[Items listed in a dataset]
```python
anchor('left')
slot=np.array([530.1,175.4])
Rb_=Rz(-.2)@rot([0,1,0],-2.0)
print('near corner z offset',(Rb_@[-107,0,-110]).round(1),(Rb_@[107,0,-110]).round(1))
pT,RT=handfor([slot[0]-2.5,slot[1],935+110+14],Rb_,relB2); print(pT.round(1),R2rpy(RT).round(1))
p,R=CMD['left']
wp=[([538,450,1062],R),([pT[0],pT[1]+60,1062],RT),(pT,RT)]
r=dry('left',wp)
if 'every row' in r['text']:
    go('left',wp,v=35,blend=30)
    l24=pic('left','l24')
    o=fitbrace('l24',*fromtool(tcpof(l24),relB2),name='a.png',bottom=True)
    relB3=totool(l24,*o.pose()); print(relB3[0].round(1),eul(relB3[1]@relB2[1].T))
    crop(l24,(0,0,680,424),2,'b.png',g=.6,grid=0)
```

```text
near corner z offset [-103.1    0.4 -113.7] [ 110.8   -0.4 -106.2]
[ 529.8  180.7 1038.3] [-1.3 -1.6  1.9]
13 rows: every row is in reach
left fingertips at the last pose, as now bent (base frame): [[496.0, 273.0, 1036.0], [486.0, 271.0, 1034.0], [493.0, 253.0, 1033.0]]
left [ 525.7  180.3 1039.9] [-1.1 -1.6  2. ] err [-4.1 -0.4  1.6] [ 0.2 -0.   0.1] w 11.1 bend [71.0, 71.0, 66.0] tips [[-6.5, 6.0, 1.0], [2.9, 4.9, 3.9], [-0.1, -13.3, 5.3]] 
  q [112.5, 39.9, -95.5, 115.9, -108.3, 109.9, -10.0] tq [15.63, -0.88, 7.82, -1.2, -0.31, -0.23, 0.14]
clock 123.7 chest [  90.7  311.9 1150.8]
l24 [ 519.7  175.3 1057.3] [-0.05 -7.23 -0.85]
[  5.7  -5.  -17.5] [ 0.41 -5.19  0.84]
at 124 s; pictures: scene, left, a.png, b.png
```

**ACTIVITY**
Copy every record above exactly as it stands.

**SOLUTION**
```python
anchor('left')
slot=np.array([530.1,175.4])
Rb_=Rz(-.2)@rot([0,1,0],-2.0)
print('near corner z offset',(Rb_@[-107,0,-110]).round(1),(Rb_@[107,0,-110]).round(1))
pT,RT=handfor([slot[0]-2.5,slot[1],935+110+14],Rb_,relB2); print(pT.round(1),R2rpy(RT).round(1))
p,R=CMD['left']
wp=[([538,450,1062],R),([pT[0],pT[1]+60,1062],RT),(pT,RT)]
r=dry('left',wp)
if 'every row' in r['text']:
    go('left',wp,v=35,blend=30)
    l24=pic('left','l24')
    o=fitbrace('l24',*fromtool(tcpof(l24),relB2),name='a.png',bottom=True)
    relB3=totool(l24,*o.pose()); print(relB3[0].round(1),eul(relB3[1]@relB2[1].T))
    crop(l24,(0,0,680,424),2,'b.png',g=.6,grid=0)
```

```text
near corner z offset [-103.1    0.4 -113.7] [ 110.8   -0.4 -106.2]
[ 529.8  180.7 1038.3] [-1.3 -1.6  1.9]
13 rows: every row is in reach
left fingertips at the last pose, as now bent (base frame): [[496.0, 273.0, 1036.0], [486.0, 271.0, 1034.0], [493.0, 253.0, 1033.0]]
left [ 525.7  180.3 1039.9] [-1.1 -1.6  2. ] err [-4.1 -0.4  1.6] [ 0.2 -0.   0.1] w 11.1 bend [71.0, 71.0, 66.0] tips [[-6.5, 6.0, 1.0], [2.9, 4.9, 3.9], [-0.1, -13.3, 5.3]] 
  q [112.5, 39.9, -95.5, 115.9, -108.3, 109.9, -10.0] tq [15.63, -0.88, 7.82, -1.2, -0.31, -0.23, 0.14]
clock 123.7 chest [  90.7  311.9 1150.8]
l24 [ 519.7  175.3 1057.3] [-0.05 -7.23 -0.85]
[  5.7  -5.  -17.5] [ 0.41 -5.19  0.84]
at 124 s; pictures: scene, left, a.png, b.png
```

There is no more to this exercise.